Matthew Hill (mhhill@WATARTS.UWATERLOO.CA)
Fri, 13 Oct 1995 10:19:25 -0400

On Fri, 13 Oct 1995, SHAWGI TELL wrote:

> Does anyone recall the name and e-mail address of the author of the piece
> entitled: "science and thingies that go bang in medieval china"?
>
For my convenience, I'm including Dan Foss' entire post.
>From U17043%UICVM.BITNET@UBVM.cc.buffalo.edu Thu Oct 12 09:25:50 1995
Date: Wed, 11 Oct 1995 18:11:18 CDT
From: "Daniel A. Foss" <U17043%UICVM.BITNET@UBVM.cc.buffalo.edu>
To: Multiple recipients of list ANTHRO-L <ANTHRO-L@UBVM.cc.buffalo.edu>
Newsgroups: bit.listserv.anthro-l
Subject: science & thingies that go bang in medieval china

In twelfth-thirteenth century Daoism there was a body of exorcistic
knowledge called Thunder Rites. It was used to destroy the premises
(outlaw shrines housing evil spirits, socially reprehensible gods, or
politically subversive supernatural entities) and personnel (sorcerers
manipulating the preceding) of religious cults whereof the ruling Song
Dynasty disapproved. Thunder Rites was first formulated and disseminated,
as an organized body of knowledge, in 1102, under the fervently Daoist
emperor Huizong. (Valerie Hansen, Changing Gods in Medieval China, 1127-
1276, Princeton University Press, 1990.) Exorcistic techniques involved
the use of a vast repertory of spells, incantations, amulets, talismans,
and a mixture of "sulphur, realgar, saltpeter" which we call "gunpowder."
(See Judith Magee Boltz, "Not By the Seal of Office Alone: New Weapons
in Battles With the Supernatural," in Patricia Buckley Ebrey and Peter
N. Gregory, Religion and Society in T'ang and Sung China, Ch 7, pp. 241-
305.) The purpose of Thunder Rites, in other words, was to blow up,
demolish, temples and gods whereof officialdom disapproved, and to
kill offensive religious practitioners in the process.

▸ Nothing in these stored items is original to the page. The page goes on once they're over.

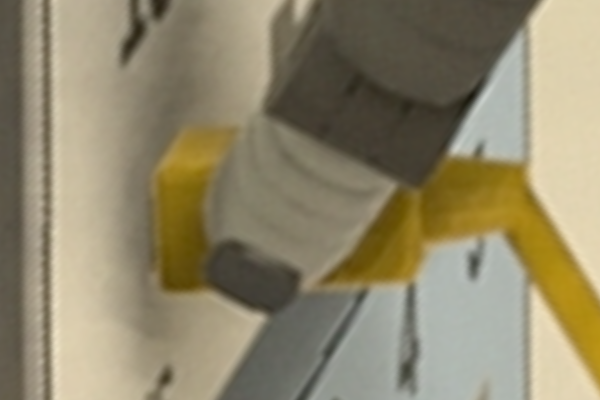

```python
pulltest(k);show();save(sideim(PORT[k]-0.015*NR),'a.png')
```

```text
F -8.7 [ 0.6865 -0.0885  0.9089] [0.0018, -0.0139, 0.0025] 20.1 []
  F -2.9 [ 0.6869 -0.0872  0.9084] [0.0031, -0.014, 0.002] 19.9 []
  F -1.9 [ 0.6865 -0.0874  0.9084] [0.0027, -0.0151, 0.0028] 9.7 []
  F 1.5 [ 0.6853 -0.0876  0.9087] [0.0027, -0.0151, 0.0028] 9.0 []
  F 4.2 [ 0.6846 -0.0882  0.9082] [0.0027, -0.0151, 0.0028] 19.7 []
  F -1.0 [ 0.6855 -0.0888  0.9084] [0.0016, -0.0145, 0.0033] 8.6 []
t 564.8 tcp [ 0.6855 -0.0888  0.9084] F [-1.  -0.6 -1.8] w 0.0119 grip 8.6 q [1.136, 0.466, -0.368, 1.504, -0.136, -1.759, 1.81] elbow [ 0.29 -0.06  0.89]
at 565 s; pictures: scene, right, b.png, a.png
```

Gunpowder was developed by Daoist alchemists during the interstate wars
of the Five Dynasties and Ten Kingdoms period of disunion (907-960). It
never lost its original religious associations, having been a by-product
of the alchemists' quest for an elixir of immortality. Many other Chinese
technical innovations were likewise generated by Daoist R&D; much of Chinese
abstract mathematics was similarly developed as Daoist meditation techniques
whose objective was not "problem-solving" but inner illumination.

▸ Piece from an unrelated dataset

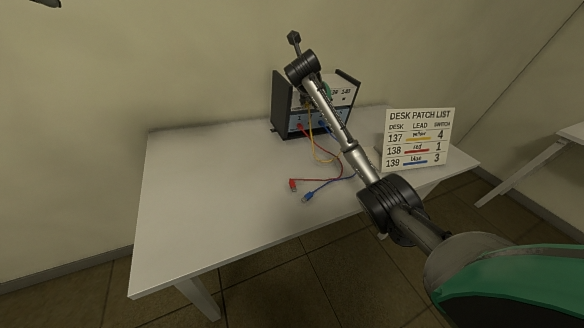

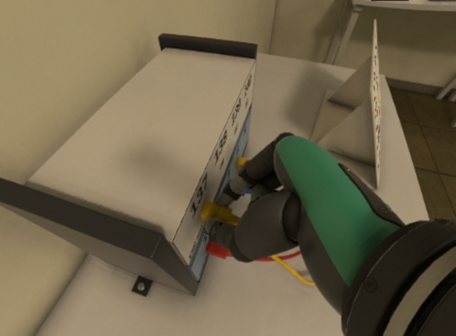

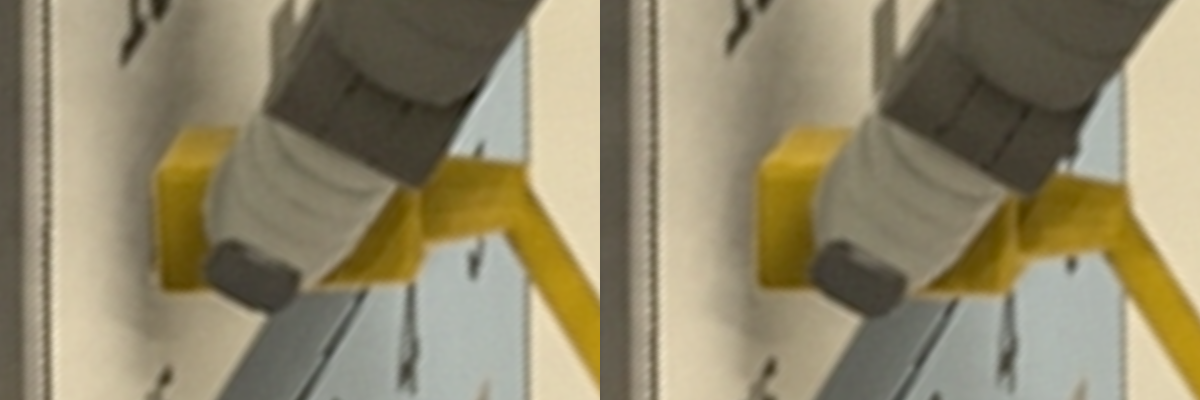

Chinese protoscientific and technological development was in no way
inferior to the European before the watershed of 1330-1350. Indeed, it
was considerably superior. The watershed in question corresponded to the
differential impact of the Bubonic Plague on Europe and China; massive
social, cultural, and political upheaval in both; and an aftermath where
neither followed the same development trajectory as previously. Had the
watershed not occurred, there might have transpired an emergence of Chinese
"science" which might have yielded "results" as impressive as ours, but
which might have taken centuries before it looked at all "scientific,"
by our standards.

Empirical investigation in China, before the watershed, was aggregated
with mystical illumination and religion. Formal reason was, by contrast,
aggregated with the promulgation and discussion of self-evident moralism.
European protoscience in the thirteenth century was in not too dissimilar
a situation, where the experiments of Roger Bacon and Grosseteste, both
Franciscan friars, presupposed that their minds were honed in argumenta-
tion on questions of Scholastic theology.

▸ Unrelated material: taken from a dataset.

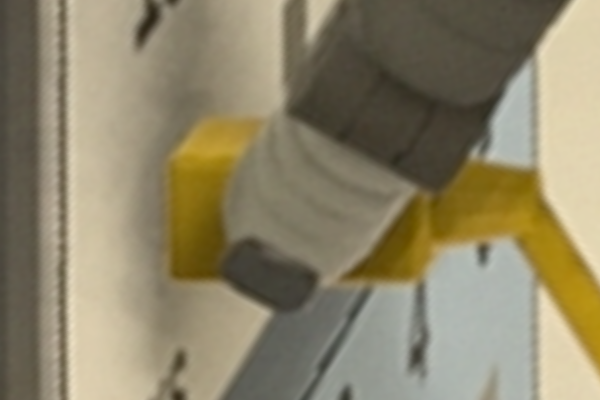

As I see it, the non-culture-specific discussion of science should begin
with an Olympian perspective where we ask, "What is the permissible latitude
whereby or wherein 'science' should look 'scientific' to its practitioners
(as well as nonpractitioners)? To put it another way, is the currently-
observable aggregation, in Western science, of empirical investigation with
formal reason the only possible aggregation of modes of thought which may
be considered scientific?

I note in passing that Thunder Rites was indeed replicable. When the
practitioner used spells, incantations, amulets, and talismans in
conjunction with gunpowder, he could, reliably, blow things up.